Skinner turned to her. — Looks like I touched a nerve!
— Don’t be so fucking horrible, Danny, Shannon said. Brian Kibby could go on, but he was a nice wee guy, just a bit innocent.
Skinner winked suggestively at her, causing Shannon to feel a slow pang of desire she wished she didn’t. That drunken snog at the Housing Department party. It had just been one of those things, a piece of nonsense neither mentioned again, yet she was reminded of it every time he looked at her in a certain way. Skinner felt it too, and it shamed him. He’d been stupid. He loved Kay, although things were still pretty tense between them after his behaviour at Christmas. Kibby, though, had nobody, Skinner considered with a treacherous, gloating pity. — There’s no stigma in being a virgin at twenty-one. For most people, he grandly contended.

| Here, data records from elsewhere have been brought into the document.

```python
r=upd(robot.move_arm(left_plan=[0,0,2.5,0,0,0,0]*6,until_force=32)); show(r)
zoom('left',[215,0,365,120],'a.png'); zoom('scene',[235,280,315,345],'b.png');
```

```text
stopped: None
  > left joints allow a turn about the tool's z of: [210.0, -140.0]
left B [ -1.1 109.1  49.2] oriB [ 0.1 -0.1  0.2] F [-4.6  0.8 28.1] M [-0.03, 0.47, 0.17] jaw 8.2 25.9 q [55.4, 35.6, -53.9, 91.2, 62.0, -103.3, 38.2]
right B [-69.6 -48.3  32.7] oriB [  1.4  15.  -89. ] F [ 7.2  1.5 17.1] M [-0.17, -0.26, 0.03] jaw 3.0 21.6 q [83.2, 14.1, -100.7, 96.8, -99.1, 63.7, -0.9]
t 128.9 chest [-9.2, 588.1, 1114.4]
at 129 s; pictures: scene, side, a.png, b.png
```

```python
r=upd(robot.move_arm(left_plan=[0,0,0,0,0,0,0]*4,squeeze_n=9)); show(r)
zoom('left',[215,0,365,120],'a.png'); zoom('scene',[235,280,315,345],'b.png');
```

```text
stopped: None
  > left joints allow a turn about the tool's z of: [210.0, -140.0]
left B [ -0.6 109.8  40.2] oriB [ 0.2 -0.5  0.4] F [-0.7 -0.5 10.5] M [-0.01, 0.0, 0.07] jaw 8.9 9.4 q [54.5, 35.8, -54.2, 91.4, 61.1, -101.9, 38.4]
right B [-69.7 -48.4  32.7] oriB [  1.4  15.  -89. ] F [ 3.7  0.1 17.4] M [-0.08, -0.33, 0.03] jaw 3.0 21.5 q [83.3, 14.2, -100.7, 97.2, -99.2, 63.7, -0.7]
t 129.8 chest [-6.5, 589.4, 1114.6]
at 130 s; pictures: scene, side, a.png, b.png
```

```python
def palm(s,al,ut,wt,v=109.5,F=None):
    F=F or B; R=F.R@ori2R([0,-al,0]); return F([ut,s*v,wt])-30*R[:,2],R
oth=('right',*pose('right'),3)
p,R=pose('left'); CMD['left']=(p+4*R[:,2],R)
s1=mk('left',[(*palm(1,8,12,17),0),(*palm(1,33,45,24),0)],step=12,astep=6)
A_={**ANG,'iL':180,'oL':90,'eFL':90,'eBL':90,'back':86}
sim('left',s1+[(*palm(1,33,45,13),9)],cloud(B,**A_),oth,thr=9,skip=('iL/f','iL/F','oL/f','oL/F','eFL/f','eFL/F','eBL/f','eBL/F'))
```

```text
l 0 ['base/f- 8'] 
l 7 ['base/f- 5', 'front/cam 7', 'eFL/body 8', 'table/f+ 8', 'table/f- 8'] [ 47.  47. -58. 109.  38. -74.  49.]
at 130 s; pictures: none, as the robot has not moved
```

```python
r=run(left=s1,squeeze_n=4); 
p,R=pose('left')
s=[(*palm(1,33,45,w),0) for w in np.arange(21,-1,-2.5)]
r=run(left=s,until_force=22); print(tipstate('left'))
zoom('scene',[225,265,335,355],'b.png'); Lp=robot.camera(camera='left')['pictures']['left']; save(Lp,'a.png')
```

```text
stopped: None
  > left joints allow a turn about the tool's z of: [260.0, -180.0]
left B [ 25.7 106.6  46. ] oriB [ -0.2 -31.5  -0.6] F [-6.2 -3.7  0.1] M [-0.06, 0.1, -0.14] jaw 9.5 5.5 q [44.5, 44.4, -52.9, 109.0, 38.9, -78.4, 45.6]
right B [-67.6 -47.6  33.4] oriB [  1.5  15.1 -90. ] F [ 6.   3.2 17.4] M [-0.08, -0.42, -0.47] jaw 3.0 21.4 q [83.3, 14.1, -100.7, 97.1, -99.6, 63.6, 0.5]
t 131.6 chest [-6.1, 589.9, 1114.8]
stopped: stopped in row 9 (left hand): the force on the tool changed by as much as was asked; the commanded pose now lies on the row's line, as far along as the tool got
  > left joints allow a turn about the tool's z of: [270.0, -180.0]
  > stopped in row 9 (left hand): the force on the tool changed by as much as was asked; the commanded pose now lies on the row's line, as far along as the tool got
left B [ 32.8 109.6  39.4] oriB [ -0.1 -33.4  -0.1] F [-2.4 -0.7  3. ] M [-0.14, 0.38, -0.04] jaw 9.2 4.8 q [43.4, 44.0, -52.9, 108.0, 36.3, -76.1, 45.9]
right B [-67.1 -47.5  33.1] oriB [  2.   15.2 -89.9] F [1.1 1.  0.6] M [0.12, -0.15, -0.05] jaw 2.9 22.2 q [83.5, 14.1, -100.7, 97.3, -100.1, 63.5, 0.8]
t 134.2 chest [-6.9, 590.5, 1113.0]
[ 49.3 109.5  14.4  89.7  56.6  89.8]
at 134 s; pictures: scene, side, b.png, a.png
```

Skinner’s baiting of Brian Kibby was relentless enough in the office, although it was skilfully presented by its architect as just a series of light-hearted wind-ups, based on a genuine, if obviously patronising, friendship, rather than any real malice. However, at the local further education college on their day-release studies for the Certificate of Public Health Management, his viciousness came into its own. Surrounded by many of his peers, the flamboyant Danny Skinner was remorseless: heckling, abusing and humiliating the tongue-tied and socially awkward Brian Kibby at every turn. It got so that in certain places, notably the college refectory during coffee and lunch breaks, Kibby was literally scared to open his mouth, lest he draw Skinner’s attention to him. Other students became either willing accomplices or unwitting stooges, but most were happy to acquiesce rather than face the sharp end of Danny Skinner’s tongue.
That tongue, though, also had its softer side, which was envied
by Kibby, almost as much as he detested its more brutal aspect. The female workers at the council, or more often, the students in the college, were seldom spared Skinner’s verbal charms. Danny Skinner often seemed incapable of letting a girl pass him by without registering a smile, wink or comment.
The abhorrence Skinner had felt towards Brian Kibby, so deep that it often appalled and dismayed him, had grown steadily over the few months of their acquaintance. It had reached the point where he assumed it had evolved to an unsurpassable level. But one incident would elevate this animus to even greater heights.
The engagement ring intended for Kay Ballantyne had been burning a hole in Danny Skinner’s pocket. It was a raw, cold Saturday, with searing gales blasting the city from the North Sea, but the town was nonetheless busy with shoppers, taking advantage of the January sales.